County Judge Jon Burrows said he felt it appropriate, during a time when the national market is in turmoil, to reassure the public that county funds appear to be safe.
County Treasurer Charles Jones reported to commissioners court Monday about the strength of TexPool, where the county and many other government entities in the state invest money.
The county has $97.7 million invested in TexPool.

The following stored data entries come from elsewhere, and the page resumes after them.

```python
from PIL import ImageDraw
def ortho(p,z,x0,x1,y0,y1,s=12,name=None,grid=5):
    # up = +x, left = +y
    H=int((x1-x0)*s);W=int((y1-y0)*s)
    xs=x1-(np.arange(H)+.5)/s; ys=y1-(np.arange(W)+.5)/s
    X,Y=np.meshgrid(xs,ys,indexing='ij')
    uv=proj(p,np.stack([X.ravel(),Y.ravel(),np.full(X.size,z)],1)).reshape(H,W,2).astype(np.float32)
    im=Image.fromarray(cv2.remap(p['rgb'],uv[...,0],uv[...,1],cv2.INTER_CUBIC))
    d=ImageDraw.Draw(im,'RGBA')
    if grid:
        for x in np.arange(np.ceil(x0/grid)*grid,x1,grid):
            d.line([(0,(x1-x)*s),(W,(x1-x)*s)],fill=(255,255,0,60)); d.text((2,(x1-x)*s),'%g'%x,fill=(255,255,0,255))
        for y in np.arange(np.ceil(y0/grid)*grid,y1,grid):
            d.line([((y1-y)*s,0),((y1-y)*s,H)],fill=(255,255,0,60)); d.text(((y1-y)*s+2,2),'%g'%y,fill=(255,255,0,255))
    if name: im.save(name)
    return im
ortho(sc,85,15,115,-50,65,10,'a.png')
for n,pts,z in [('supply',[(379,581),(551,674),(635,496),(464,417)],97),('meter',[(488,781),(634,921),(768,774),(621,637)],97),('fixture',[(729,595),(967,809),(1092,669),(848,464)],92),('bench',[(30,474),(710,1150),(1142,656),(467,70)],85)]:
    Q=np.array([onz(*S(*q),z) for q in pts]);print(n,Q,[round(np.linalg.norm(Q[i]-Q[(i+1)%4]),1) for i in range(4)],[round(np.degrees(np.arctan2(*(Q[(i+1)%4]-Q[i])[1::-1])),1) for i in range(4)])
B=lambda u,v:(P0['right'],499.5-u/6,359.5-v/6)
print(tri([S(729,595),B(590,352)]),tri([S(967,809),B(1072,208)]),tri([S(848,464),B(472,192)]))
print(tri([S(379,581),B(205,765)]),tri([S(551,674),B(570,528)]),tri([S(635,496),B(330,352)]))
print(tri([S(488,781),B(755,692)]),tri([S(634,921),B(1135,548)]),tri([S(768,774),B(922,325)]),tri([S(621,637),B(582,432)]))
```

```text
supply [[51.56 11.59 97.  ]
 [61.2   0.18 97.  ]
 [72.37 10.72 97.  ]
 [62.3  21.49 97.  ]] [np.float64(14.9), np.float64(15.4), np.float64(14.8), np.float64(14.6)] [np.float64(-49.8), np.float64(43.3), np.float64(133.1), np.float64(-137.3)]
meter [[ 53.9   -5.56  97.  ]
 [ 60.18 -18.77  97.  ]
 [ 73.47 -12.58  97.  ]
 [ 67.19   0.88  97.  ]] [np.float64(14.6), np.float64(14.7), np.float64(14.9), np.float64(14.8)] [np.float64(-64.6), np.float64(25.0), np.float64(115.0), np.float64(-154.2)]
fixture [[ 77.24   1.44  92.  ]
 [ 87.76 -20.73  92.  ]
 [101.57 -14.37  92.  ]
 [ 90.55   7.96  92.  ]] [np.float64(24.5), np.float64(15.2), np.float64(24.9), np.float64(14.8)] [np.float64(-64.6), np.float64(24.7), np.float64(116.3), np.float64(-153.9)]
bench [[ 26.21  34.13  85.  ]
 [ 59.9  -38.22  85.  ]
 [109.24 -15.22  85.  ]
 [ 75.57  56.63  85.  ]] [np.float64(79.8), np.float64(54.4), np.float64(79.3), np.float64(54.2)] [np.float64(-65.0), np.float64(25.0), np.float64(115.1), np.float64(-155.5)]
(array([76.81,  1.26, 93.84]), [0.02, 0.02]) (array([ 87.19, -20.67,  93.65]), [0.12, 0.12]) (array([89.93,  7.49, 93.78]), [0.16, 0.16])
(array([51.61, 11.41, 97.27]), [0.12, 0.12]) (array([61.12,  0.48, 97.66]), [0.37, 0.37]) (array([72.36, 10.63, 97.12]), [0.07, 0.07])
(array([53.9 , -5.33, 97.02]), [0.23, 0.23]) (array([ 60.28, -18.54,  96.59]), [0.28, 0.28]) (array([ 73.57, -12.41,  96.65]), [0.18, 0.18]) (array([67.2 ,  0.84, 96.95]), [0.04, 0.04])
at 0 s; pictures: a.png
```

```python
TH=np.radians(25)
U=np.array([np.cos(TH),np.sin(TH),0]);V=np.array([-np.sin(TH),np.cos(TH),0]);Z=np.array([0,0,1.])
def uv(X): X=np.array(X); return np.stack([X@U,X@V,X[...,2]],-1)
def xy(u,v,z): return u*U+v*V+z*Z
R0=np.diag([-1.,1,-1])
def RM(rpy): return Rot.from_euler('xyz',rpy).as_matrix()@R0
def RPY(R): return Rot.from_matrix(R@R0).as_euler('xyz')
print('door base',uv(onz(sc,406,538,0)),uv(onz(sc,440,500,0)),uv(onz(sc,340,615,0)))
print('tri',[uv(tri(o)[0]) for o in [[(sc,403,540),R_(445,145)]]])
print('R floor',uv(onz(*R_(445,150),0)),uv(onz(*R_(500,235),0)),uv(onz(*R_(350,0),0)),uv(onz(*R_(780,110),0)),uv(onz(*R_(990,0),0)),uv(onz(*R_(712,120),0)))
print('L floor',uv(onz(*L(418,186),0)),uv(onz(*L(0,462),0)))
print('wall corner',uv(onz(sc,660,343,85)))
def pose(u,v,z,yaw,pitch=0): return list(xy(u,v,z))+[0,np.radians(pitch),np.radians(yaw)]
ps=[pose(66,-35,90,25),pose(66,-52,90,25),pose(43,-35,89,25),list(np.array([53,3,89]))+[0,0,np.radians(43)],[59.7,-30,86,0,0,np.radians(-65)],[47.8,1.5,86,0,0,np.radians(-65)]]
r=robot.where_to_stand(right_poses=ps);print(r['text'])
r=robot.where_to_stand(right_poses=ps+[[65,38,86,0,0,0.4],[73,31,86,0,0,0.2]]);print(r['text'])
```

Some 130 funds help account for that figure, including the county’s general fund and bond money to be used to pay for the new jail and county courts building.
Officials with TexPool have been quick to respond to recent bankruptcies or news of financial troubles from large national investment firms.
On Sept. 17, Comptroller Susan Combs issued a statement that she was terminating the state’s contract with global investment bank Lehman Brothers, which worked with TexPool and TexPool Prime - the state’s two investment pools for local governments.
Lehman Brothers filed for Chapter 11 bankruptcy protection on Sept. 15. Although Lehman Brothers only handled marketing and client services for the pools, Combs said the termination was necessary to maintain TexPool investors’ confidence.
“Investors are currently suffering the effects of one of the greatest crises of confidence in the capital markets in recent memory,” Combs said. “Given Lehman Brothers declaration of bankruptcy, the fragile state of the capital markets and the heightened sensitivity of investors to adverse news, the continued affiliation of TexPool with Lehman Brothers is unacceptable.”
What would really hurt Bell County and counties all over Texas is if the federal government chose not to bail out Fannie Mae and Freddie Mac, officials said.
Congress is considering a $700 billion rescue plan that would help keep the struggling mortgage finance giants afloat.
“Everybody invests in Fannie Mae and Freddie Mac,” Jones said. “That’s one of the reasons it’s so important for the federal government to pick them up. If they unraveled, it would be devastating.”
On Sept. 7, The Federal Housing Finance Agency announced it put Fannie Mae and Freddie Mac under conservatorship. Within days, Bell County received a message from Federated Investors, the investment adviser of TexPool, regarding the debt of the two mortgage firms.
“Please note that Fannie Mae and Freddie Mac now have explicit support from the federal government and TexPool owns only the senior debt of these two agencies,” the document read.
“We feel like we’re as safe as we can be with our investment of county funds,” Jones said.